[Lavengro by George Borrow]@TWC D-Link bookLavengro CHAPTER IX 4/8
We saw, however, both men and women working at a distance in the fields. I was thirsty; and going up to an ancient crone, employed in the manner which I have described, I asked her for water; she looked me in the face, appeared to consider a moment, then tottering into her hut, presently reappeared with a small pipkin of milk, which she offered to me with a trembling hand.
I drank the milk; it was sour, but I found it highly refreshing.
I then took out a penny and offered it to her, whereupon she shook her head, smiled, and, patting my face with her skinny hand, murmured some words in a tongue which I had never heard before. I walked on by my father's side, holding the stirrup-leather of his horse; presently several low uncouth cars passed by, drawn by starved cattle: the drivers were tall fellows, with dark features and athletic frames--they wore long loose blue cloaks with sleeves, which last, however, dangled unoccupied: these cloaks appeared in tolerably good condition, not so their under garments.
On their heads were broad slouching hats: the generality of them were bare-footed.
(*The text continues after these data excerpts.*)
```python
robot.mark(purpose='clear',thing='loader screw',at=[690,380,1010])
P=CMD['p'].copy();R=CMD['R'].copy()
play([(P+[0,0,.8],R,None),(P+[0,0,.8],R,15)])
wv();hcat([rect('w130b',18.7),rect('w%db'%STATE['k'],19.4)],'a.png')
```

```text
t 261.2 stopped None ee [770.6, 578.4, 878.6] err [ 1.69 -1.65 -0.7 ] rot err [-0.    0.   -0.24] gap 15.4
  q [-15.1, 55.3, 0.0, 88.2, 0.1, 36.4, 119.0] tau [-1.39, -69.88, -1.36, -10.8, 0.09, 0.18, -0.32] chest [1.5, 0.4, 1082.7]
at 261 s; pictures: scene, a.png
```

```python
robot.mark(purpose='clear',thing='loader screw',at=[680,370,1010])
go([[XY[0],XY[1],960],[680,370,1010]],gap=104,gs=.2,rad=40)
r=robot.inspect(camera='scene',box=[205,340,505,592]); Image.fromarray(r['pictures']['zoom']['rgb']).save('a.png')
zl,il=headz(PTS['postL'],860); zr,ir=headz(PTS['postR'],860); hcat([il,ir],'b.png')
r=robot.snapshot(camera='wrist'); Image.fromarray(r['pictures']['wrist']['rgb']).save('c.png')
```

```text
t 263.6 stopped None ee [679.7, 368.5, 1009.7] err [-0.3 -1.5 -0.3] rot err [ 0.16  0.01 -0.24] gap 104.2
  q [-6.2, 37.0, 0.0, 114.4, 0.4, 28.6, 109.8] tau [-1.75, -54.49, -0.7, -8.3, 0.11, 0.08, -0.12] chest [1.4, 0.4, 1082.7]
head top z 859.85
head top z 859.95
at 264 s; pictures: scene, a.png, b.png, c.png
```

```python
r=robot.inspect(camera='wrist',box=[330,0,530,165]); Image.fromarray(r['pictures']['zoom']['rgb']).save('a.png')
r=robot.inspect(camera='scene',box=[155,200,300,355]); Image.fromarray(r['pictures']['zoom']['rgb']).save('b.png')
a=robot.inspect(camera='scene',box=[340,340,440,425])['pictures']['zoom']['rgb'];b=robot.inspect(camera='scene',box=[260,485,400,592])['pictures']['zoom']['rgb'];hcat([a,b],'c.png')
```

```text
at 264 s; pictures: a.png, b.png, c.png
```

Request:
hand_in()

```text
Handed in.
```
As they passed, the soldiers jested with them in the patois of East Anglia, whereupon the fellows laughed, and appeared to jest with the soldiers; but what they said who knows, it being in a rough guttural language, strange and wild. The soldiers stared at each other, and were silent. 'A strange language that!' said a young officer to my father, 'I don't understand a word of it; what can it be ?' 'Irish!' said my father, with a loud voice, 'and a bad language it is, I have known it of old, that is, I have often heard it spoken when I was a guardsman in London.